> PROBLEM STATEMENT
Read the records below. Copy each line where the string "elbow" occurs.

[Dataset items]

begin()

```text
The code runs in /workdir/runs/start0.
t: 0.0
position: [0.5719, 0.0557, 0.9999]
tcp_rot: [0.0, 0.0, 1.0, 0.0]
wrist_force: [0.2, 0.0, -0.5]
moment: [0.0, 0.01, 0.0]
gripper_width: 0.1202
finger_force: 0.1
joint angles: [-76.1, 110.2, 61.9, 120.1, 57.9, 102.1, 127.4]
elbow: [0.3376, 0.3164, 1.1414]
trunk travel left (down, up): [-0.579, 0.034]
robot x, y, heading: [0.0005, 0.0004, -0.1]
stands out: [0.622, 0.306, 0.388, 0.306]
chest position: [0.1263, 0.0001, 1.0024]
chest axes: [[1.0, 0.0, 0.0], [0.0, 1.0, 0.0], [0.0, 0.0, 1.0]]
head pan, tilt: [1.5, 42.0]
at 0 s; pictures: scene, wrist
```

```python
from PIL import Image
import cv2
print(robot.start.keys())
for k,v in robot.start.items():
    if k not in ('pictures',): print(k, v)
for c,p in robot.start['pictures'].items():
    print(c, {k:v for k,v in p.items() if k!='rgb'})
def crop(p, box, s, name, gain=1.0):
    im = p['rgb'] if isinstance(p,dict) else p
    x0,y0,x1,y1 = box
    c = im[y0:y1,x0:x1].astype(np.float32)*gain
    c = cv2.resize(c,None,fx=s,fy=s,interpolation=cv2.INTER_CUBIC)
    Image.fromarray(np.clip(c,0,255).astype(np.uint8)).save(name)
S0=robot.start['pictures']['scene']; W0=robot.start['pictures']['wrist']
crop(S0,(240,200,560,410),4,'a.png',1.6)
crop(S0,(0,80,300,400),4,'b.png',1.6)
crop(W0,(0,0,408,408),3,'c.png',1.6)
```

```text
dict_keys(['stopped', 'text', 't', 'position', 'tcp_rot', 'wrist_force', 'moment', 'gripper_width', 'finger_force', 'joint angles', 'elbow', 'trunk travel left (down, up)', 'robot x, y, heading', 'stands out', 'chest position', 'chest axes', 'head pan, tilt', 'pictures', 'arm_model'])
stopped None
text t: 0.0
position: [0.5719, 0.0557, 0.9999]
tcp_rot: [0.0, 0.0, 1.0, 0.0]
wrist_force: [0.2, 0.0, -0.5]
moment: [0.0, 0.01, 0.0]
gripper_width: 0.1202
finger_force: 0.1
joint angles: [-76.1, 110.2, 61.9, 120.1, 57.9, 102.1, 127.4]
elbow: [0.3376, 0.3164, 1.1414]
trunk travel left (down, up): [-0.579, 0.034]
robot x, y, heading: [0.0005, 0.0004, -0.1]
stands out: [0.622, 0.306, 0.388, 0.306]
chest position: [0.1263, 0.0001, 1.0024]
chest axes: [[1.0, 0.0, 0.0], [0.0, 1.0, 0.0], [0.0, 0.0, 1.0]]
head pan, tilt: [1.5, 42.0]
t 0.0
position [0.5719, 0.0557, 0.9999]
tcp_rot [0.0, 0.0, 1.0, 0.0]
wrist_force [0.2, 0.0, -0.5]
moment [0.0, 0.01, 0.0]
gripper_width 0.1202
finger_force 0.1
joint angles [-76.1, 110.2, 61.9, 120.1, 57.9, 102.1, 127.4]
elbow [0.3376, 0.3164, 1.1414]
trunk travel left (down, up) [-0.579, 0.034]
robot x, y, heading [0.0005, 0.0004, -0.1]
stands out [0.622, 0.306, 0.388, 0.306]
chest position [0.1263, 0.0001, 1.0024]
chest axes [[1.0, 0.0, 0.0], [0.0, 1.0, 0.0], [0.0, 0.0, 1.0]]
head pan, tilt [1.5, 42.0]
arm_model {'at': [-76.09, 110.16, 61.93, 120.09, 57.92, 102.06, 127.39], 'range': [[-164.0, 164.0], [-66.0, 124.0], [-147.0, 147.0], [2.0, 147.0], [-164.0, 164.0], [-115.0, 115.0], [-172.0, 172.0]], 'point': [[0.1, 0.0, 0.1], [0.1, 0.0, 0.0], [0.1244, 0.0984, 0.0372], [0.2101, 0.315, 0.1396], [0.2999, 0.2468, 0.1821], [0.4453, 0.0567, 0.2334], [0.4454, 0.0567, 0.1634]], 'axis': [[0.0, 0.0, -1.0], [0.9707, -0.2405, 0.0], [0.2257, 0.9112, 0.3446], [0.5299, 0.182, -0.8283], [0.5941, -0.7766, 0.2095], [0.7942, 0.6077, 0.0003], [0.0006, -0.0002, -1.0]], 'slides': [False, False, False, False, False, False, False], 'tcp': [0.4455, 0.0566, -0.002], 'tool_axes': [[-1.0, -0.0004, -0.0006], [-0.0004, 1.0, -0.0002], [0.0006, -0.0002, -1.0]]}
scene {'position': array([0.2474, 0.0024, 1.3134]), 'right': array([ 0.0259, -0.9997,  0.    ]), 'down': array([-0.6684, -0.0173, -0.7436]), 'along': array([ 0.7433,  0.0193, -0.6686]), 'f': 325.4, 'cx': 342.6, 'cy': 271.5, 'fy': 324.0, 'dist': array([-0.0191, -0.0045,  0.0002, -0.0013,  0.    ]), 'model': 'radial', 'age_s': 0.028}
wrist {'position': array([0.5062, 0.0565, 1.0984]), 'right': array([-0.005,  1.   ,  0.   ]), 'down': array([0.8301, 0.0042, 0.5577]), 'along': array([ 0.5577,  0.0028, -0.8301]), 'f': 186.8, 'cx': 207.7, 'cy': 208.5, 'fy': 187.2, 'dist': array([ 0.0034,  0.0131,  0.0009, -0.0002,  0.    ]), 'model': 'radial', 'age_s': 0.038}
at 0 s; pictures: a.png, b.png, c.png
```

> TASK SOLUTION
elbow: [0.3376, 0.3164, 1.1414]
dict_keys(['stopped', 'text', 't', 'position', 'tcp_rot', 'wrist_force', 'moment', 'gripper_width', 'finger_force', 'joint angles', 'elbow', 'trunk travel left (down, up)', 'robot x, y, heading', 'stands out', 'chest position', 'chest axes', 'head pan, tilt', 'pictures', 'arm_model'])
elbow: [0.3376, 0.3164, 1.1414]
elbow [0.3376, 0.3164, 1.1414]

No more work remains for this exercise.